Lainy...that is such a beautiful dream...I am so happy you were able to feel Teddys presence and comfort.  I too had an experience  similar to yours.  I lost someone I loved very much recently.  She was like my own 'mom'.   I cried every night feeling the enormity of her loss in my life and was having a very hard time with it all.  I was staying at her vacation  home with her daughter / aka my best friend  sharing stories and trying to help each other heal.  You could almost feel her presence...it was weird.  When I went to bed that night..I expected to be very sad but instead I FELT like I was being held like a child wrapped securely in her arms.  It was so peaceful...I slept like a baby.  Her daughter  also felt her moms presence that night.  Although it sounds strange we both thank God for showing us that we are truly never apart smile  I wish you many more dreams of Teddy. <3  So sorry for your loss  sad  hugs,deb

Definitely NOT stupid.  In the beginning I itched all over for weeks!  Doctor thought it was  contact dermatitis...and I began to do the change soap...detergent, diet etc...until I turned completely yellow did they figure I might be sick.  I was also barely able to stay awake  for long because I was so tired.  Thankfully 4 years later I am doing very well...no serious issues, clear scans etc smile  Wishing you the best! deb

I did and I will smile  as soon as I can it might take a little bit ok?
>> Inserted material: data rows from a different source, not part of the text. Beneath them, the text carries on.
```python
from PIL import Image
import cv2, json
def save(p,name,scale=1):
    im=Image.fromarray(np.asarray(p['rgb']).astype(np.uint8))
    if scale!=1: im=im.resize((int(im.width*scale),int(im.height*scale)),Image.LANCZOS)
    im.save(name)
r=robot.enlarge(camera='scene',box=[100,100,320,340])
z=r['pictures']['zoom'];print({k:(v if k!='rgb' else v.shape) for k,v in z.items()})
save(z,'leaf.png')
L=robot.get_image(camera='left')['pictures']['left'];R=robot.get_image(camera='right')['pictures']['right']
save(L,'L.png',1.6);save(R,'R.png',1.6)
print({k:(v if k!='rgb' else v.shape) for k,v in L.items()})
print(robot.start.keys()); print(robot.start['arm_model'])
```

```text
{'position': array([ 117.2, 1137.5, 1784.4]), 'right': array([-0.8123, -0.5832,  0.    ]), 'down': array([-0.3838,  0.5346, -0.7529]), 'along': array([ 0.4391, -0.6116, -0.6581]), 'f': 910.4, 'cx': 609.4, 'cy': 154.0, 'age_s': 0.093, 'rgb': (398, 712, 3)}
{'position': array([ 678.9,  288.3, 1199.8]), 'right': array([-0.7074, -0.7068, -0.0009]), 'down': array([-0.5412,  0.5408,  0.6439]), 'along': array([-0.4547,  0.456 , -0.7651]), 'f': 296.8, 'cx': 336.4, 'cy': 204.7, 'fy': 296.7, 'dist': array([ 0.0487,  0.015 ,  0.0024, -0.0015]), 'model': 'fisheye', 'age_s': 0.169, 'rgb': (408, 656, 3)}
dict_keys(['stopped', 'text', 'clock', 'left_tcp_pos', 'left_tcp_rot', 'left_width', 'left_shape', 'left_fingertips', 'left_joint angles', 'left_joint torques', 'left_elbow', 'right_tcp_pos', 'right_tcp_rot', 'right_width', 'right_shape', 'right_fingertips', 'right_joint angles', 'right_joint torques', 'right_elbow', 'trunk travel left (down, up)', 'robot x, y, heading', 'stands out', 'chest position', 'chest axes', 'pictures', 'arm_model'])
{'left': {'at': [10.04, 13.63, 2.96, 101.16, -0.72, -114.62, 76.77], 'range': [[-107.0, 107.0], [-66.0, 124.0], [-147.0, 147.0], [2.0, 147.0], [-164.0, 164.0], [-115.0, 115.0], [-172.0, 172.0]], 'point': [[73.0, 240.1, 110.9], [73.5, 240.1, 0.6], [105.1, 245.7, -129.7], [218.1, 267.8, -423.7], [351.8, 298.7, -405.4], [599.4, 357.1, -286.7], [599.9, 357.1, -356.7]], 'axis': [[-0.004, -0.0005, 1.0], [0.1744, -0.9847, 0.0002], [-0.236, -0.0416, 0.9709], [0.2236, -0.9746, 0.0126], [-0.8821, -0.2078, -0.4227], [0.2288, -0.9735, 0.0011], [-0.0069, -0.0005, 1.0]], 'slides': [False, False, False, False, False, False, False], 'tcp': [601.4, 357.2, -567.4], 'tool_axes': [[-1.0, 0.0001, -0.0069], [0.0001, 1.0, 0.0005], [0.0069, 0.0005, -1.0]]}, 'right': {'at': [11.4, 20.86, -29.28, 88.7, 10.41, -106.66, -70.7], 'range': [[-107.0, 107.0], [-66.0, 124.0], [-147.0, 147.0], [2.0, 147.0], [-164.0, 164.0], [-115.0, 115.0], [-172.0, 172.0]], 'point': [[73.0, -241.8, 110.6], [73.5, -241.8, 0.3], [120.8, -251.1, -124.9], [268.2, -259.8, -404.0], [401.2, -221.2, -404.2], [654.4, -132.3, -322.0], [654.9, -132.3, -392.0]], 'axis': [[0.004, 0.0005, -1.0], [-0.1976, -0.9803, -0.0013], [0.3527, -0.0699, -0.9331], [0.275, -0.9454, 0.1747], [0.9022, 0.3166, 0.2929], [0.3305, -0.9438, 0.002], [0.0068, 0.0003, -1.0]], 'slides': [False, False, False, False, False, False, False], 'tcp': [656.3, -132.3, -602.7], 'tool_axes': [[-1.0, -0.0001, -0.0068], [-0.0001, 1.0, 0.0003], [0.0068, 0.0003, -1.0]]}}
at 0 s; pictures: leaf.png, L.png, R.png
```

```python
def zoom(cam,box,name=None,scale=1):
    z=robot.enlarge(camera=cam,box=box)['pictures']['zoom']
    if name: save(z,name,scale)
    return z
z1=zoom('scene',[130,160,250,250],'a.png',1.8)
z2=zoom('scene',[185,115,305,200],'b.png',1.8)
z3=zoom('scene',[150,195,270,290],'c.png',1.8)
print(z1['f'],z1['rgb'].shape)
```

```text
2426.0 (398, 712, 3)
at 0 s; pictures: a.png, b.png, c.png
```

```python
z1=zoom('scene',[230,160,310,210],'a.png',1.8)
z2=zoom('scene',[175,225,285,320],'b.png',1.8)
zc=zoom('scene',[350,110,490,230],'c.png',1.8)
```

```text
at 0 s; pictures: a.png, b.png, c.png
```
We should chat someday smile

I know Marion...such a dork huh? smile  I almost ran back in but decided I will see him again next month and who knows maybe I can have another?  This is called a midlife crisis.  You know after surviving this cancer....I feel I can do so many things I would never of considered.    I had no idea he was an artist....however that man is next to God for me....nothing should surprise me right? <3

Good news.....Dr Jenkins feels I caught the tummy bug from  my family and with the way I am re routed that the 'bug' traveled up the intestines directly into the liver and infected the liver bile itself.  Let me  tell you that if I ever see anyone with the tummy bug again I am heading for the hills with lots of antibiotics and bile thinners smile   I forgot to show him the chickadee...dah  He is setting up an MRI only because I should of done that a while ago...nothing to do with this episode and I have a feeling that will be good news too.    MArion....Oh Dr. Jenkins smiled widely and sends his best when I mentioned your name and Julie was so happy she is sending HUGS because she says she always does smile   I also wanted to let you know that I saw The Cholangiocarcinoma pamphlet displayed prominently at his office.  Way to go!!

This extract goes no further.